Calcineurin is a neuron-enriched phosphatase that regulates synaptic plasticity and neuronal adaptation. Activation of calcineurin, overall, antagonizes the effects of the cyclic AMP activated protein/kinase A. Thus, kinase/phosphatase dynamic balance seems to be critical for transition to long-term cellular responses in neurons, and disruption of this equilibrium should induce behavioral impairments in animal models. Genetic animal models, as well as post-mortem studies in humans have implicated calcineurin dependent calcium and cyclic AMP regulated phosphorylation/dephosphorylation in both affective responses and psychosis. Recently, genetic association between schizophrenia and genetic variation of the human calcineurin A gamma subunit gene (PPP3CC) has been reported.
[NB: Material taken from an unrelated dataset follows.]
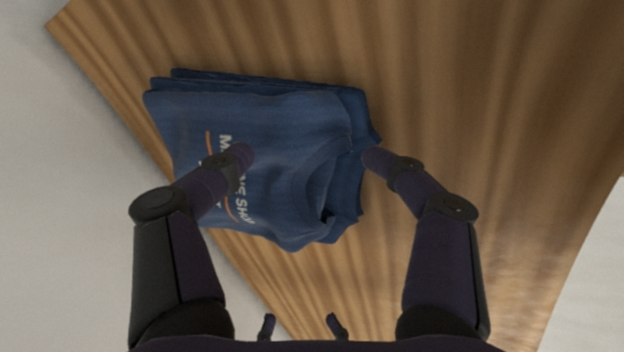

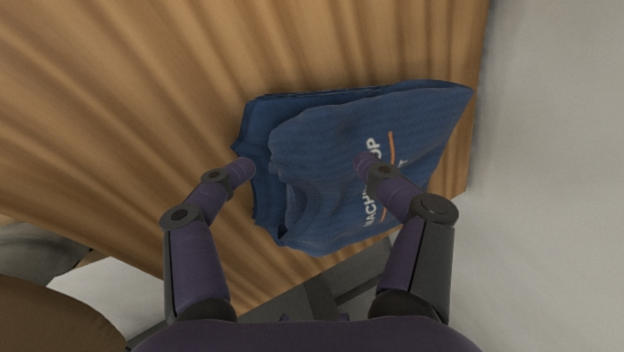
Based on the assumption of the common underlying genetic factor in schizophrenia and bipolar affective disorder (BPAD), we performed association analysis of CC33 and CCS3 polymorphisms of the PPP3CC gene reported to be associated with schizophrenia in a French sample of 115 BPAD patients and 97 healthy controls.
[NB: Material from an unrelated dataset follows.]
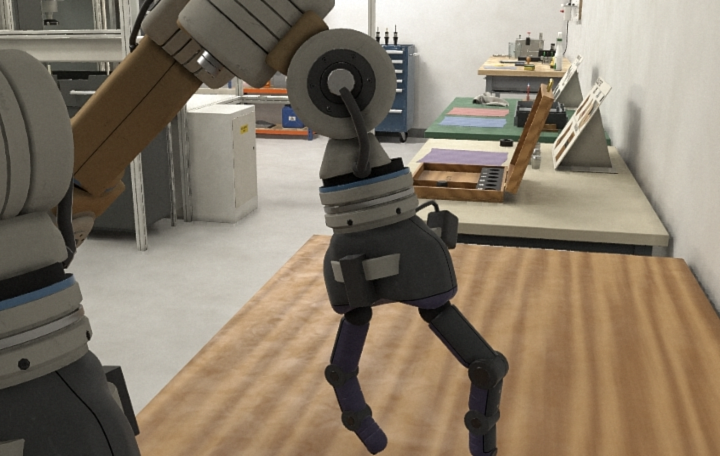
Carrying 'CT' or 'TT' genotypes of the PPP3CC-CC33 polymorphism increased risk to develop BPAD comparing to carry 'CC' genotype (OR = 1.8 [1.01–3.0]; p = 0.05). For the PPP3CC-CCS3 polymorphism, 'AG' or 'GG' carriers have an increased risk to develop BPAD than 'AA' carriers (OR = 2.8 [1.5–5.2]). The CC33 and CCS3 polymorphisms were observed in significant linkage disequilibrium (D' = 0.91, r2 = 0.72). Haplotype frequencies were significantly different in BPAD patients than in controls (p = 0.03), with a significant over-transmission of the 'TG' haplotype in BPAD patients (p = 0.001).
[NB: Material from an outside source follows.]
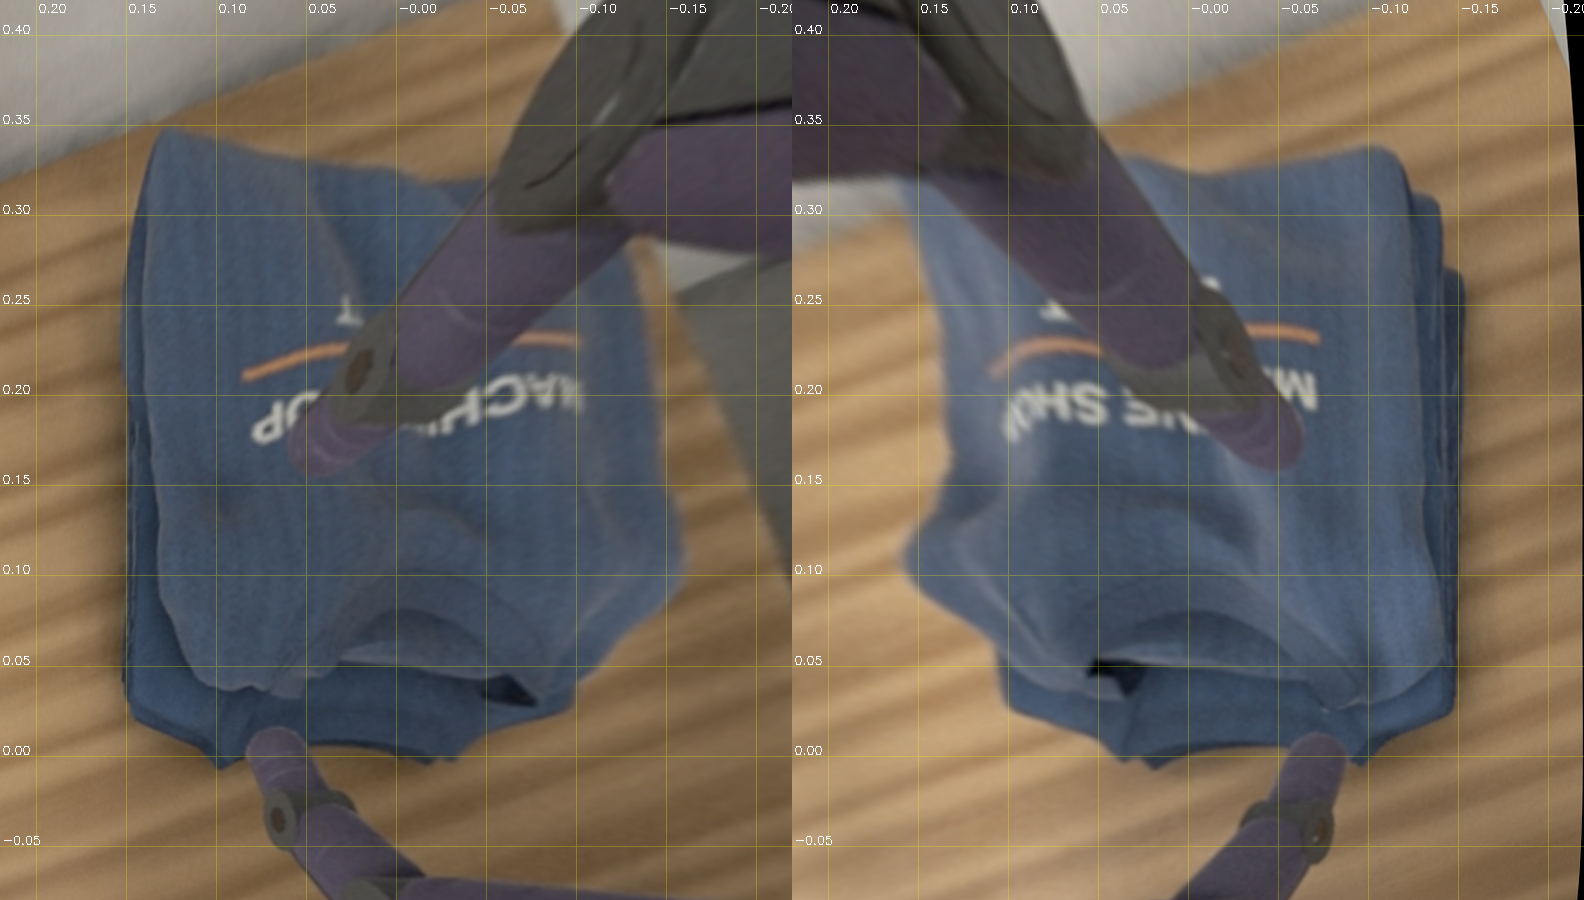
We suggest that the PPP3CC gene might be a susceptibility gene for BPAD, in accordance with current neurobiological hypotheses that implicate dysregulation of signal-transduction pathways, such as those regulated by calcineurin, in the etiology of affective disorders.
Calcineurin (CN; also known as Ca2+/protein phosphatase 2B) is a neuron enriched calcium/calmodulin stimulated serine/threonine phosphatase composed of a regulatory subunit (CNB) and a catalytic subunit (CNA). There are three mammalian calcineurin catalytic isoforms (CNA α, β and γ) and two regulatory isoforms (CNB1 and CNB2). Acting as calcium-sensor, calcium-G protein signaling integrator, and regulator of calcium homeostasis, calcineurin shapes calcium and cyclic AMP dependent processes: synaptic activity, receptor desensitization, cell survival, neuroplasticity, cellular resilience . Calcineurin activation, overall, opposes cyclic AMP/PKA actions, and the fine-tuning of this kinase/phosphatase balance is critical for neuronal adaptation, transition to long-term responses and higher functions including sensitivity to aversive stimuli, fear conditioning, and importantly learning and memory .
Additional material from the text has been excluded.